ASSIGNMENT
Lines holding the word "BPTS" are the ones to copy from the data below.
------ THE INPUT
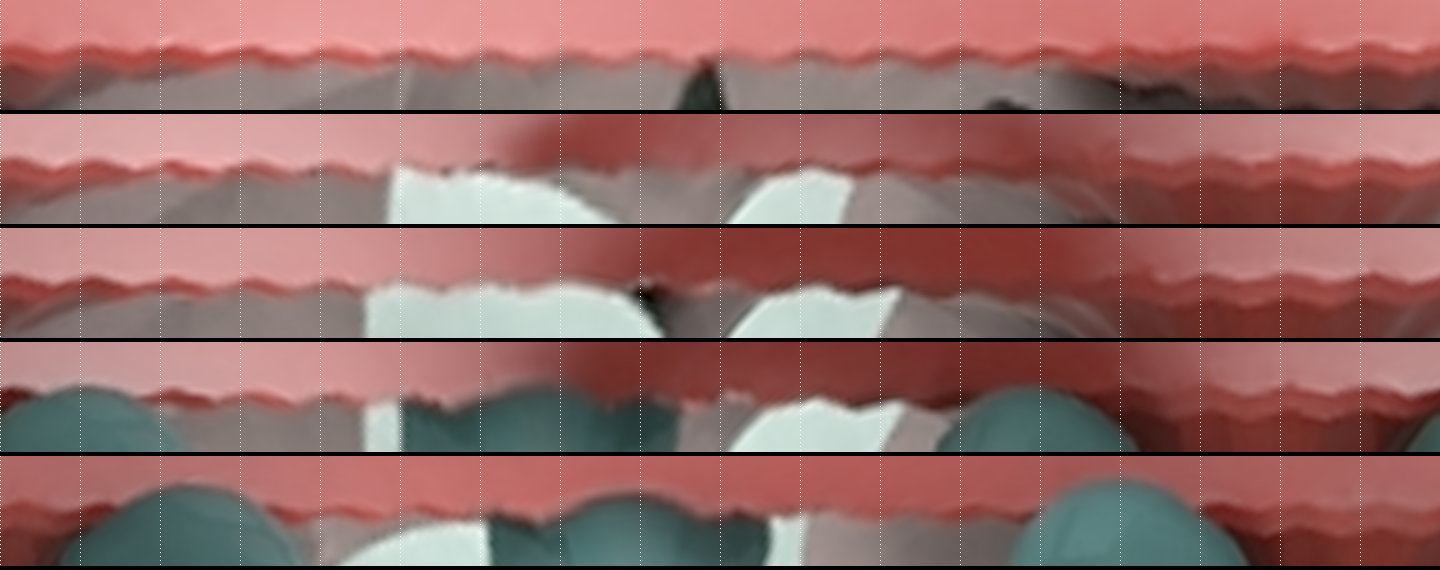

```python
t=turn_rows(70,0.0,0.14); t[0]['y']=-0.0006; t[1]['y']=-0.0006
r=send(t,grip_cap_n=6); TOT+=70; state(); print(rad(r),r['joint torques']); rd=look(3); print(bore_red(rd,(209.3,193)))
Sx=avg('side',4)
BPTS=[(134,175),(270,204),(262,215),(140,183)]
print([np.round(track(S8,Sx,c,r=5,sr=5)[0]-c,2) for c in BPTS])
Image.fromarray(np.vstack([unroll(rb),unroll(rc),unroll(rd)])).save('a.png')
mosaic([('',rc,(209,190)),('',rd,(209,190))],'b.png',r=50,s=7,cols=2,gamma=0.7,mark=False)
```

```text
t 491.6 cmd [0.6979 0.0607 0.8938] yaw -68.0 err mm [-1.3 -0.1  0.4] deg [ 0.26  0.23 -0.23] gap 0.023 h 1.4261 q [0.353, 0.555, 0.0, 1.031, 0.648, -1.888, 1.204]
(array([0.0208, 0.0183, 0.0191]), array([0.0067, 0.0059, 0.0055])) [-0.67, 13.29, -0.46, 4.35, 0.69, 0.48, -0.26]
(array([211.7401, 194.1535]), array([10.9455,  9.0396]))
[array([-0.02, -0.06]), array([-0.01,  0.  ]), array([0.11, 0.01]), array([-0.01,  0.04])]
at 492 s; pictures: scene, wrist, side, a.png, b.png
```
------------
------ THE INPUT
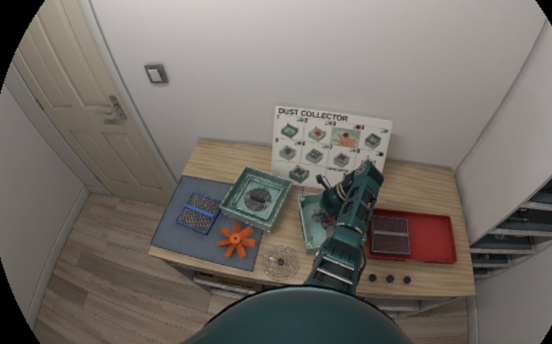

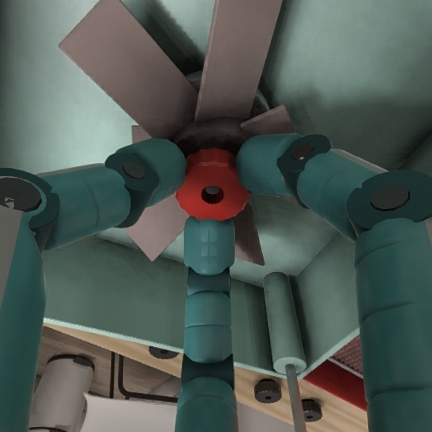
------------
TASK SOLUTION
BPTS=[(134,175),(270,204),(262,215),(140,183)]
print([np.round(track(S8,Sx,c,r=5,sr=5)[0]-c,2) for c in BPTS])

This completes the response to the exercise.